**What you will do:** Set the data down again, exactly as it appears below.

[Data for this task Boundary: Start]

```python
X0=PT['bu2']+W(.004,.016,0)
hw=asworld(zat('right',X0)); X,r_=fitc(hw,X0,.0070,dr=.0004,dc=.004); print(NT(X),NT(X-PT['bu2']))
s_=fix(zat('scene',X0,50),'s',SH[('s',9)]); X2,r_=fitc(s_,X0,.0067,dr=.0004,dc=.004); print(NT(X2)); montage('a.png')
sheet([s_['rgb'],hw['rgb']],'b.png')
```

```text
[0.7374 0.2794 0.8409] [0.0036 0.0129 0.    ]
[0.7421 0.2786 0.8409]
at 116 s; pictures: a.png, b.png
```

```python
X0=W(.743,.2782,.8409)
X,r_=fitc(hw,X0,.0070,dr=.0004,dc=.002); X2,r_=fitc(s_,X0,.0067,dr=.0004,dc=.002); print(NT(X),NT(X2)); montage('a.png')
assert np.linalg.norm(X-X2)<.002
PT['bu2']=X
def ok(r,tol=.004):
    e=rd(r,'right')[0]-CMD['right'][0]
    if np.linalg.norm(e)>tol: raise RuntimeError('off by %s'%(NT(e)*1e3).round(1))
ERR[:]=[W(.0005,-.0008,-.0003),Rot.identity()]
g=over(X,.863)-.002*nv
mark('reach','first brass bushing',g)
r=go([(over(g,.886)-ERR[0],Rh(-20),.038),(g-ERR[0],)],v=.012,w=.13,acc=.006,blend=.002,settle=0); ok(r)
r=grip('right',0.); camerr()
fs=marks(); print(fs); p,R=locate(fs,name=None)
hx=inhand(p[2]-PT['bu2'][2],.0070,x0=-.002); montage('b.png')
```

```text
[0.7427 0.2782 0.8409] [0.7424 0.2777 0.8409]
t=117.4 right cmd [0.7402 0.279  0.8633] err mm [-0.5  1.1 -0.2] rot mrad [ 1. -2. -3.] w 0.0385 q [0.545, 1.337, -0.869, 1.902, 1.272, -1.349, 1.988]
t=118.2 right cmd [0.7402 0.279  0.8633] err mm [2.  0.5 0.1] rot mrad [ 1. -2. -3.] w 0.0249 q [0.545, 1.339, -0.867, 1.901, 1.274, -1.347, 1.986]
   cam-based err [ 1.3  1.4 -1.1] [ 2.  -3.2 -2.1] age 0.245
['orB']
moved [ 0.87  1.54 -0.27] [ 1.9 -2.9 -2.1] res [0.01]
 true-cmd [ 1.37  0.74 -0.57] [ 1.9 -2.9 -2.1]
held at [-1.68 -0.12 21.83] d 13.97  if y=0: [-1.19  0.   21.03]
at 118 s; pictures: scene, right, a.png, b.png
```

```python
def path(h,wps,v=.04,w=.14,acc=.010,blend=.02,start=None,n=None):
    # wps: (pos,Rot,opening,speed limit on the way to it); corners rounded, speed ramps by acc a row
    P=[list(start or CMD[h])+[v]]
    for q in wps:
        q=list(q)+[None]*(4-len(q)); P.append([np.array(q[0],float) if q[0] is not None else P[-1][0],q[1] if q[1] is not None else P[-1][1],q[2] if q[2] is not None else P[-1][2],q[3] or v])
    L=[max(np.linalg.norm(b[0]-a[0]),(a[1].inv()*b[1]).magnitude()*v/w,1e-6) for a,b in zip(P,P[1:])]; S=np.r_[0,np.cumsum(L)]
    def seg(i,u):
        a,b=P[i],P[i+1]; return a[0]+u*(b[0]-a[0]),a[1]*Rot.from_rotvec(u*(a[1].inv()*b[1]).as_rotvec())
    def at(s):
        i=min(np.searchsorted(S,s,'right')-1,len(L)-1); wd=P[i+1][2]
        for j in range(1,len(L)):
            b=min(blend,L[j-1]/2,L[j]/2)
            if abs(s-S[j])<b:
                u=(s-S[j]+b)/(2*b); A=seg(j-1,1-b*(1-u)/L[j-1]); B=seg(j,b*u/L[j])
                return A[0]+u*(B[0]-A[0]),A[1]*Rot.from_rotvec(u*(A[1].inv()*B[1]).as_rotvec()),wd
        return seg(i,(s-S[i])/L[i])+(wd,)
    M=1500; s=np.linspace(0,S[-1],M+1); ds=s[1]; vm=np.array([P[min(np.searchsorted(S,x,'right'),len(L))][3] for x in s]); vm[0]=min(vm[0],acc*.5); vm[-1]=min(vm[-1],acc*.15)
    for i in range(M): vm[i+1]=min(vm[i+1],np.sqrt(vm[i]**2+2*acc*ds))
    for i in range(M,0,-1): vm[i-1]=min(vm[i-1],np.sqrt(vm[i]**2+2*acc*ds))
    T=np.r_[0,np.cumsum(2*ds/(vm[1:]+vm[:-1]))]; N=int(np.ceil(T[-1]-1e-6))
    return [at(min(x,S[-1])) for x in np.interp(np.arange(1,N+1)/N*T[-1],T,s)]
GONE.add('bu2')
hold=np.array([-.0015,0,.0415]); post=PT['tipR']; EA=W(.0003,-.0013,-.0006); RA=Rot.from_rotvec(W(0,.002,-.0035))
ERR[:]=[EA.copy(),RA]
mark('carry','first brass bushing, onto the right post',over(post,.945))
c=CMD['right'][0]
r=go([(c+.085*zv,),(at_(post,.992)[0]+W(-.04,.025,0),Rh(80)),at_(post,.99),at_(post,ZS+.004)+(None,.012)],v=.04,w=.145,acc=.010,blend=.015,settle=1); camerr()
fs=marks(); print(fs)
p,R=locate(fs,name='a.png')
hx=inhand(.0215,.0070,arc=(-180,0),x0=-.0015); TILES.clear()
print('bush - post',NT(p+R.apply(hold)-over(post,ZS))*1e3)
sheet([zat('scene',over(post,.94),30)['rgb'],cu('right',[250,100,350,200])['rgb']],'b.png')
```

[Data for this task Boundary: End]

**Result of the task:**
```python
X0=PT['bu2']+W(.004,.016,0)
hw=asworld(zat('right',X0)); X,r_=fitc(hw,X0,.0070,dr=.0004,dc=.004); print(NT(X),NT(X-PT['bu2']))
s_=fix(zat('scene',X0,50),'s',SH[('s',9)]); X2,r_=fitc(s_,X0,.0067,dr=.0004,dc=.004); print(NT(X2)); montage('a.png')
sheet([s_['rgb'],hw['rgb']],'b.png')
```

```text
[0.7374 0.2794 0.8409] [0.0036 0.0129 0.    ]
[0.7421 0.2786 0.8409]
at 116 s; pictures: a.png, b.png
```

```python
X0=W(.743,.2782,.8409)
X,r_=fitc(hw,X0,.0070,dr=.0004,dc=.002); X2,r_=fitc(s_,X0,.0067,dr=.0004,dc=.002); print(NT(X),NT(X2)); montage('a.png')
assert np.linalg.norm(X-X2)<.002
PT['bu2']=X
def ok(r,tol=.004):
    e=rd(r,'right')[0]-CMD['right'][0]
    if np.linalg.norm(e)>tol: raise RuntimeError('off by %s'%(NT(e)*1e3).round(1))
ERR[:]=[W(.0005,-.0008,-.0003),Rot.identity()]
g=over(X,.863)-.002*nv
mark('reach','first brass bushing',g)
r=go([(over(g,.886)-ERR[0],Rh(-20),.038),(g-ERR[0],)],v=.012,w=.13,acc=.006,blend=.002,settle=0); ok(r)
r=grip('right',0.); camerr()
fs=marks(); print(fs); p,R=locate(fs,name=None)
hx=inhand(p[2]-PT['bu2'][2],.0070,x0=-.002); montage('b.png')
```

```text
[0.7427 0.2782 0.8409] [0.7424 0.2777 0.8409]
t=117.4 right cmd [0.7402 0.279  0.8633] err mm [-0.5  1.1 -0.2] rot mrad [ 1. -2. -3.] w 0.0385 q [0.545, 1.337, -0.869, 1.902, 1.272, -1.349, 1.988]
t=118.2 right cmd [0.7402 0.279  0.8633] err mm [2.  0.5 0.1] rot mrad [ 1. -2. -3.] w 0.0249 q [0.545, 1.339, -0.867, 1.901, 1.274, -1.347, 1.986]
   cam-based err [ 1.3  1.4 -1.1] [ 2.  -3.2 -2.1] age 0.245
['orB']
moved [ 0.87  1.54 -0.27] [ 1.9 -2.9 -2.1] res [0.01]
 true-cmd [ 1.37  0.74 -0.57] [ 1.9 -2.9 -2.1]
held at [-1.68 -0.12 21.83] d 13.97  if y=0: [-1.19  0.   21.03]
at 118 s; pictures: scene, right, a.png, b.png
```

```python
def path(h,wps,v=.04,w=.14,acc=.010,blend=.02,start=None,n=None):
    # wps: (pos,Rot,opening,speed limit on the way to it); corners rounded, speed ramps by acc a row
    P=[list(start or CMD[h])+[v]]
    for q in wps:
        q=list(q)+[None]*(4-len(q)); P.append([np.array(q[0],float) if q[0] is not None else P[-1][0],q[1] if q[1] is not None else P[-1][1],q[2] if q[2] is not None else P[-1][2],q[3] or v])
    L=[max(np.linalg.norm(b[0]-a[0]),(a[1].inv()*b[1]).magnitude()*v/w,1e-6) for a,b in zip(P,P[1:])]; S=np.r_[0,np.cumsum(L)]
    def seg(i,u):
        a,b=P[i],P[i+1]; return a[0]+u*(b[0]-a[0]),a[1]*Rot.from_rotvec(u*(a[1].inv()*b[1]).as_rotvec())
    def at(s):
        i=min(np.searchsorted(S,s,'right')-1,len(L)-1); wd=P[i+1][2]
        for j in range(1,len(L)):
            b=min(blend,L[j-1]/2,L[j]/2)
            if abs(s-S[j])<b:
                u=(s-S[j]+b)/(2*b); A=seg(j-1,1-b*(1-u)/L[j-1]); B=seg(j,b*u/L[j])
                return A[0]+u*(B[0]-A[0]),A[1]*Rot.from_rotvec(u*(A[1].inv()*B[1]).as_rotvec()),wd
        return seg(i,(s-S[i])/L[i])+(wd,)
    M=1500; s=np.linspace(0,S[-1],M+1); ds=s[1]; vm=np.array([P[min(np.searchsorted(S,x,'right'),len(L))][3] for x in s]); vm[0]=min(vm[0],acc*.5); vm[-1]=min(vm[-1],acc*.15)
    for i in range(M): vm[i+1]=min(vm[i+1],np.sqrt(vm[i]**2+2*acc*ds))
    for i in range(M,0,-1): vm[i-1]=min(vm[i-1],np.sqrt(vm[i]**2+2*acc*ds))
    T=np.r_[0,np.cumsum(2*ds/(vm[1:]+vm[:-1]))]; N=int(np.ceil(T[-1]-1e-6))
    return [at(min(x,S[-1])) for x in np.interp(np.arange(1,N+1)/N*T[-1],T,s)]
GONE.add('bu2')
hold=np.array([-.0015,0,.0415]); post=PT['tipR']; EA=W(.0003,-.0013,-.0006); RA=Rot.from_rotvec(W(0,.002,-.0035))
ERR[:]=[EA.copy(),RA]
mark('carry','first brass bushing, onto the right post',over(post,.945))
c=CMD['right'][0]
r=go([(c+.085*zv,),(at_(post,.992)[0]+W(-.04,.025,0),Rh(80)),at_(post,.99),at_(post,ZS+.004)+(None,.012)],v=.04,w=.145,acc=.010,blend=.015,settle=1); camerr()
fs=marks(); print(fs)
p,R=locate(fs,name='a.png')
hx=inhand(.0215,.0070,arc=(-180,0),x0=-.0015); TILES.clear()
print('bush - post',NT(p+R.apply(hold)-over(post,ZS))*1e3)
sheet([zat('scene',over(post,.94),30)['rgb'],cu('right',[250,100,350,200])['rgb']],'b.png')
```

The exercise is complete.